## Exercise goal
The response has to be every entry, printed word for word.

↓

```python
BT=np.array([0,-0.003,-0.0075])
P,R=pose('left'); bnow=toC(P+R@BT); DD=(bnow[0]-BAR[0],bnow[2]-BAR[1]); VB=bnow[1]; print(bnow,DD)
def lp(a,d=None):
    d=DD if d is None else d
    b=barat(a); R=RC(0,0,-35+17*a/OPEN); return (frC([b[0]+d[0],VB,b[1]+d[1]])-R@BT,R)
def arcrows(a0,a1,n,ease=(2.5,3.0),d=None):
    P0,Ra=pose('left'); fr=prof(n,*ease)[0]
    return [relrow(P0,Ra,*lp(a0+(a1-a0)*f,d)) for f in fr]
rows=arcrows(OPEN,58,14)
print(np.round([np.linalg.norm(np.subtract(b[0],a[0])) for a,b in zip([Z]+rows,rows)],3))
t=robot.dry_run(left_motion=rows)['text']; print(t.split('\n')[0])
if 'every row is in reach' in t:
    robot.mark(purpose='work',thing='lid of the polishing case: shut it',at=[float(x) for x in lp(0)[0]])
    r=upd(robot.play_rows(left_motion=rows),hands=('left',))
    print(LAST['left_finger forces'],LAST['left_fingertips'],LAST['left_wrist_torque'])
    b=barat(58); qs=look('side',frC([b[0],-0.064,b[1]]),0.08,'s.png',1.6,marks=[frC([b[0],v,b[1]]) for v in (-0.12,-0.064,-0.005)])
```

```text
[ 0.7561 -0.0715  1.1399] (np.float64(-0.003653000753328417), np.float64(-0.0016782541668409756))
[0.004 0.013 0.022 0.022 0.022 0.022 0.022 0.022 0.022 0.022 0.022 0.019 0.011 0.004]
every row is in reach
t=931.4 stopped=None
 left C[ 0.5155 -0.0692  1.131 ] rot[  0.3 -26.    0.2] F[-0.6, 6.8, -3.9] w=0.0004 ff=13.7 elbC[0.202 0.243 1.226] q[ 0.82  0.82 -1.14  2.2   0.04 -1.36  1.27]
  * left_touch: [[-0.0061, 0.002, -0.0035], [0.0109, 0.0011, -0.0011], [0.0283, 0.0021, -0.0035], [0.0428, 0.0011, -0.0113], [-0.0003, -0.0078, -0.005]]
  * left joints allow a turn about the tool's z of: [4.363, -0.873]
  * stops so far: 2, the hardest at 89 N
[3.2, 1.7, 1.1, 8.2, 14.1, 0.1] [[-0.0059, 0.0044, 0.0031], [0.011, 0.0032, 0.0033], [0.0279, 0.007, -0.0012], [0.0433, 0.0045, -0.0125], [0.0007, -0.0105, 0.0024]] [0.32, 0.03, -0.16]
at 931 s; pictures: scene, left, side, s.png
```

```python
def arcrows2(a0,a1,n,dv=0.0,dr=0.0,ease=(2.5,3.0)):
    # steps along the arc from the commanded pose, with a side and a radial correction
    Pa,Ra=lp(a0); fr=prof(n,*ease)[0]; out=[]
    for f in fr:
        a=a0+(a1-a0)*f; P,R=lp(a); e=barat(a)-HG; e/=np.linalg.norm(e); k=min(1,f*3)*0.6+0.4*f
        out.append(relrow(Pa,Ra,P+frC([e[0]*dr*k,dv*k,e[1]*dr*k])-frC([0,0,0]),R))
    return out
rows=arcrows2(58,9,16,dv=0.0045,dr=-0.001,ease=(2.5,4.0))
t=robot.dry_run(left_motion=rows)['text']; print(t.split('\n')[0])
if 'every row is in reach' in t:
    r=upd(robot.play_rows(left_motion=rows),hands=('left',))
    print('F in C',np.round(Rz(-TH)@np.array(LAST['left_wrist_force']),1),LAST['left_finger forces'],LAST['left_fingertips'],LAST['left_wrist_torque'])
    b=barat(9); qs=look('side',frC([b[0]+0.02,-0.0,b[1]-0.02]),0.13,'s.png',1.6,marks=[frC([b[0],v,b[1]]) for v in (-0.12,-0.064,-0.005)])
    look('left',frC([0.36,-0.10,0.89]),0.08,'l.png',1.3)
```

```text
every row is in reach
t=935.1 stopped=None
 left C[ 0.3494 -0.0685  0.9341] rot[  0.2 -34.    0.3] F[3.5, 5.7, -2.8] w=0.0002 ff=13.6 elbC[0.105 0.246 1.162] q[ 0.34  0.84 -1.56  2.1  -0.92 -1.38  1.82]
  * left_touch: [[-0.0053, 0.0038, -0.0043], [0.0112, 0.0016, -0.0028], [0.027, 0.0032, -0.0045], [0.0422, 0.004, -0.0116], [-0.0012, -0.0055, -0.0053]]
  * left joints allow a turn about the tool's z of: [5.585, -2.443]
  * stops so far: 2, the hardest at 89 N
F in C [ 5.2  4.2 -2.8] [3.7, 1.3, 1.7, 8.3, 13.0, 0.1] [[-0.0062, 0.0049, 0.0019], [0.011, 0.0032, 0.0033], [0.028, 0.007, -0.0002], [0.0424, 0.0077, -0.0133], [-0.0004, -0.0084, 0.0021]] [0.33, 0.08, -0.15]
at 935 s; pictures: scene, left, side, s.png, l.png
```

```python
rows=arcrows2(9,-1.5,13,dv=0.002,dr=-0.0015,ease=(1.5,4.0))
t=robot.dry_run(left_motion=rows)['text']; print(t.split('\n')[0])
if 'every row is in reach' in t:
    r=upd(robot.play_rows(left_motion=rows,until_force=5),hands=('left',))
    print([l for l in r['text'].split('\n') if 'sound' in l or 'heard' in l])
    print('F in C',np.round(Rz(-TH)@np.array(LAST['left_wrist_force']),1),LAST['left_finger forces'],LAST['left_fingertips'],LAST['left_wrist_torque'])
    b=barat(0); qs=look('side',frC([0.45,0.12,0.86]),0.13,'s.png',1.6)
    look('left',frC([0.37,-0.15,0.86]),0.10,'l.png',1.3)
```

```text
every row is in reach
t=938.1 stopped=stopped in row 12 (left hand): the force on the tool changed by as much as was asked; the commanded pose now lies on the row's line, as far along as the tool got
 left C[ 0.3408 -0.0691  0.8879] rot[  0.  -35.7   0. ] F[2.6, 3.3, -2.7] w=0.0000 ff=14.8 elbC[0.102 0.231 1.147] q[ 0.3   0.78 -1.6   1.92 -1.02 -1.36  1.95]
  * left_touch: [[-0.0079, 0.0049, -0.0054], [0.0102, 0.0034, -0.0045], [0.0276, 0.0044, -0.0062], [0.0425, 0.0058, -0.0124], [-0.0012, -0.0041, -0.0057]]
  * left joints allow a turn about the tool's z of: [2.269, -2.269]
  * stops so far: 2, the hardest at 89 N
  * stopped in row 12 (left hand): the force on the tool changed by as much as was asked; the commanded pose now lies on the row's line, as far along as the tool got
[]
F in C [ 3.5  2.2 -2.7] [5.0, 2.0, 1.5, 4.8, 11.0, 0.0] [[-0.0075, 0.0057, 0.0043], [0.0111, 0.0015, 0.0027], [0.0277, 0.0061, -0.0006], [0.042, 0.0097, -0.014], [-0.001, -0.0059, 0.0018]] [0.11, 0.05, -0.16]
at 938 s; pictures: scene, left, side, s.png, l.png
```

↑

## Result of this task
```python
BT=np.array([0,-0.003,-0.0075])
P,R=pose('left'); bnow=toC(P+R@BT); DD=(bnow[0]-BAR[0],bnow[2]-BAR[1]); VB=bnow[1]; print(bnow,DD)
def lp(a,d=None):
    d=DD if d is None else d
    b=barat(a); R=RC(0,0,-35+17*a/OPEN); return (frC([b[0]+d[0],VB,b[1]+d[1]])-R@BT,R)
def arcrows(a0,a1,n,ease=(2.5,3.0),d=None):
    P0,Ra=pose('left'); fr=prof(n,*ease)[0]
    return [relrow(P0,Ra,*lp(a0+(a1-a0)*f,d)) for f in fr]
rows=arcrows(OPEN,58,14)
print(np.round([np.linalg.norm(np.subtract(b[0],a[0])) for a,b in zip([Z]+rows,rows)],3))
t=robot.dry_run(left_motion=rows)['text']; print(t.split('\n')[0])
if 'every row is in reach' in t:
    robot.mark(purpose='work',thing='lid of the polishing case: shut it',at=[float(x) for x in lp(0)[0]])
    r=upd(robot.play_rows(left_motion=rows),hands=('left',))
    print(LAST['left_finger forces'],LAST['left_fingertips'],LAST['left_wrist_torque'])
    b=barat(58); qs=look('side',frC([b[0],-0.064,b[1]]),0.08,'s.png',1.6,marks=[frC([b[0],v,b[1]]) for v in (-0.12,-0.064,-0.005)])
```

```text
[ 0.7561 -0.0715  1.1399] (np.float64(-0.003653000753328417), np.float64(-0.0016782541668409756))
[0.004 0.013 0.022 0.022 0.022 0.022 0.022 0.022 0.022 0.022 0.022 0.019 0.011 0.004]
every row is in reach
t=931.4 stopped=None
 left C[ 0.5155 -0.0692  1.131 ] rot[  0.3 -26.    0.2] F[-0.6, 6.8, -3.9] w=0.0004 ff=13.7 elbC[0.202 0.243 1.226] q[ 0.82  0.82 -1.14  2.2   0.04 -1.36  1.27]
  * left_touch: [[-0.0061, 0.002, -0.0035], [0.0109, 0.0011, -0.0011], [0.0283, 0.0021, -0.0035], [0.0428, 0.0011, -0.0113], [-0.0003, -0.0078, -0.005]]
  * left joints allow a turn about the tool's z of: [4.363, -0.873]
  * stops so far: 2, the hardest at 89 N
[3.2, 1.7, 1.1, 8.2, 14.1, 0.1] [[-0.0059, 0.0044, 0.0031], [0.011, 0.0032, 0.0033], [0.0279, 0.007, -0.0012], [0.0433, 0.0045, -0.0125], [0.0007, -0.0105, 0.0024]] [0.32, 0.03, -0.16]
at 931 s; pictures: scene, left, side, s.png
```

```python
def arcrows2(a0,a1,n,dv=0.0,dr=0.0,ease=(2.5,3.0)):
    # steps along the arc from the commanded pose, with a side and a radial correction
    Pa,Ra=lp(a0); fr=prof(n,*ease)[0]; out=[]
    for f in fr:
        a=a0+(a1-a0)*f; P,R=lp(a); e=barat(a)-HG; e/=np.linalg.norm(e); k=min(1,f*3)*0.6+0.4*f
        out.append(relrow(Pa,Ra,P+frC([e[0]*dr*k,dv*k,e[1]*dr*k])-frC([0,0,0]),R))
    return out
rows=arcrows2(58,9,16,dv=0.0045,dr=-0.001,ease=(2.5,4.0))
t=robot.dry_run(left_motion=rows)['text']; print(t.split('\n')[0])
if 'every row is in reach' in t:
    r=upd(robot.play_rows(left_motion=rows),hands=('left',))
    print('F in C',np.round(Rz(-TH)@np.array(LAST['left_wrist_force']),1),LAST['left_finger forces'],LAST['left_fingertips'],LAST['left_wrist_torque'])
    b=barat(9); qs=look('side',frC([b[0]+0.02,-0.0,b[1]-0.02]),0.13,'s.png',1.6,marks=[frC([b[0],v,b[1]]) for v in (-0.12,-0.064,-0.005)])
    look('left',frC([0.36,-0.10,0.89]),0.08,'l.png',1.3)
```

```text
every row is in reach
t=935.1 stopped=None
 left C[ 0.3494 -0.0685  0.9341] rot[  0.2 -34.    0.3] F[3.5, 5.7, -2.8] w=0.0002 ff=13.6 elbC[0.105 0.246 1.162] q[ 0.34  0.84 -1.56  2.1  -0.92 -1.38  1.82]
  * left_touch: [[-0.0053, 0.0038, -0.0043], [0.0112, 0.0016, -0.0028], [0.027, 0.0032, -0.0045], [0.0422, 0.004, -0.0116], [-0.0012, -0.0055, -0.0053]]
  * left joints allow a turn about the tool's z of: [5.585, -2.443]
  * stops so far: 2, the hardest at 89 N
F in C [ 5.2  4.2 -2.8] [3.7, 1.3, 1.7, 8.3, 13.0, 0.1] [[-0.0062, 0.0049, 0.0019], [0.011, 0.0032, 0.0033], [0.028, 0.007, -0.0002], [0.0424, 0.0077, -0.0133], [-0.0004, -0.0084, 0.0021]] [0.33, 0.08, -0.15]
at 935 s; pictures: scene, left, side, s.png, l.png
```

```python
rows=arcrows2(9,-1.5,13,dv=0.002,dr=-0.0015,ease=(1.5,4.0))
t=robot.dry_run(left_motion=rows)['text']; print(t.split('\n')[0])
if 'every row is in reach' in t:
    r=upd(robot.play_rows(left_motion=rows,until_force=5),hands=('left',))
    print([l for l in r['text'].split('\n') if 'sound' in l or 'heard' in l])
    print('F in C',np.round(Rz(-TH)@np.array(LAST['left_wrist_force']),1),LAST['left_finger forces'],LAST['left_fingertips'],LAST['left_wrist_torque'])
    b=barat(0); qs=look('side',frC([0.45,0.12,0.86]),0.13,'s.png',1.6)
    look('left',frC([0.37,-0.15,0.86]),0.10,'l.png',1.3)
```

```text
every row is in reach
t=938.1 stopped=stopped in row 12 (left hand): the force on the tool changed by as much as was asked; the commanded pose now lies on the row's line, as far along as the tool got
 left C[ 0.3408 -0.0691  0.8879] rot[  0.  -35.7   0. ] F[2.6, 3.3, -2.7] w=0.0000 ff=14.8 elbC[0.102 0.231 1.147] q[ 0.3   0.78 -1.6   1.92 -1.02 -1.36  1.95]
  * left_touch: [[-0.0079, 0.0049, -0.0054], [0.0102, 0.0034, -0.0045], [0.0276, 0.0044, -0.0062], [0.0425, 0.0058, -0.0124], [-0.0012, -0.0041, -0.0057]]
  * left joints allow a turn about the tool's z of: [2.269, -2.269]
  * stops so far: 2, the hardest at 89 N
  * stopped in row 12 (left hand): the force on the tool changed by as much as was asked; the commanded pose now lies on the row's line, as far along as the tool got
[]
F in C [ 3.5  2.2 -2.7] [5.0, 2.0, 1.5, 4.8, 11.0, 0.0] [[-0.0075, 0.0057, 0.0043], [0.0111, 0.0015, 0.0027], [0.0277, 0.0061, -0.0006], [0.042, 0.0097, -0.014], [-0.001, -0.0059, 0.0018]] [0.11, 0.05, -0.16]
at 938 s; pictures: scene, left, side, s.png, l.png
```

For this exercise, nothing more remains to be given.